Boją się iść z dzieckiem na mszę, bo będą pretensje. Ksiądz: Kościół to nie skład nitrogliceryny

Wielu rodziców stresuje się, idąc do kościoła ze swoimi pociechami. Obawiają się, że ktoś im zwróci uwagę, jeśli będą zachowywać się zbyt głośno. A w przypadku bardzo małych dzieci, trudno jest wymagać, że będą spokojne przez ponad pół godziny, albo i dłużej.

Osoby wierzące, chcą od małego uczyć swoje dzieci wiary. Wiele osób nie wie jednak, kiedy powinny zabrać swoje pociechy do kościoła. Są tacy, którym nawet niemowlęta towarzyszą na mszach świętych i tacy, co uważają, że dziecko powinno w nich uczestniczyć dopiero wtedy, gdy już jest w stanie coś podczas niej zrozumieć.

Zobacz wideo Co z religią w szkołach? Marcin Józefaciuk: Byłem rocznikiem, który religii był nauczany w salkach katechetycznych. To były świetne miejsca

Rodzice stresują się, że dzieci będą przeszkadzać innym

Wielu rodziców, którzy chodzą do kościoła, przyznaje, że maluchy często się nudzą i nie są zainteresowane tym, co dzieje się przed ołtarzem. Dzieciaki zaczynają rozmawiać, wiercić się, skakać, płakać itp. Są sytuacje, gdy inni wierni patrzą na takie zachowanie z dezaprobatą.
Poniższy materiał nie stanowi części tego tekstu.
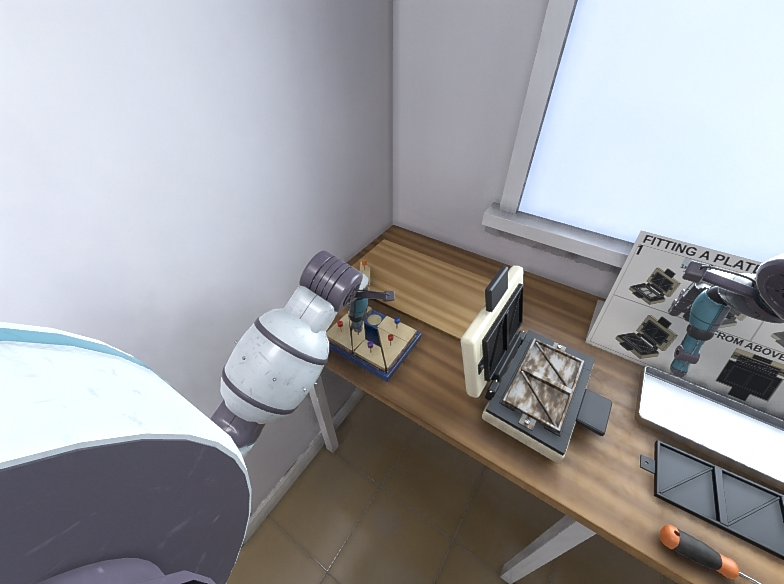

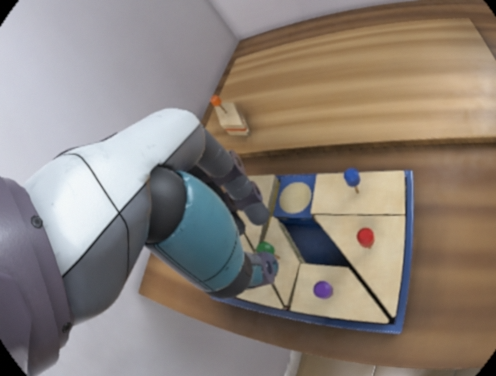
Są dzieci, które grzecznie siedzą w ławce i patrzą na kościół. A są takie, jak moje, że nie usiedzą i dziękuję wszystkim za wyrozumiałość, kiedy po kościele krążymy, tudzież po cichu mówimy, bo jeśli nie tłumaczę podczas mszy, co się aktualnie dzieje, to uczestnictwo jest bez sensu

- napisała na platformie X jedna z mam o profilu Joan-aWa. Głos w sprawie zabrał też ks. Marek Radomski, który wyjaśnił, że "dzieci do 7. roku życia nie mają obowiązku uczestniczenia we mszy świętej. Ale też nie mają obowiązku uczenia się literek i cyferek i wielu innych rzeczy, a jednak robiąc to, mają później łatwiej w szkole. Tak więc tak: powinny chodzić z rodzicami na mszę". W kolejnym wpisie dodał też, by pamiętać, że "kościół to nie muzeum ani magazyn nitrogliceryny", dlatego rodzice nie powinni się stresować krytycznymi uwagami lub spojrzeniami. A wszyscy obecni w świątyni powinni wykazać się wobec najmłodszych zrozumieniem i empatią.

W wielu parafiach są specjalne msze dla dzieci

W wielu kościołach duchowni zdają sobie sprawę, jak stresujące dla rodzica może być hałasujące dziecko w trakcie nabożeństwa i krytyczne spojrzenie innych wiernych. Dlatego liczne parafie wprowadzają u siebie msze dla dzieci. Są one zazwyczaj krótsze, ksiądz podczas kazania często woła najmłodszych do siebie, wychodzi na środek i mówi kazanie, które może ich zainteresować.

Niektórzy przyznają jednak, że mają swoją ulubioną świątynię, w której czują się dobrze i nie stresują się, jeśli dziecko coś głośniej powie lub zacznie marudzić.

Mamy konkretną mszę w konkretnym kościele, w którym my czujemy się bezpiecznie z dziećmi, tak że nikt nie ma do nas pretensji, że dzieci są dziećmi

- napisał na platformie X @RafalzLodzi.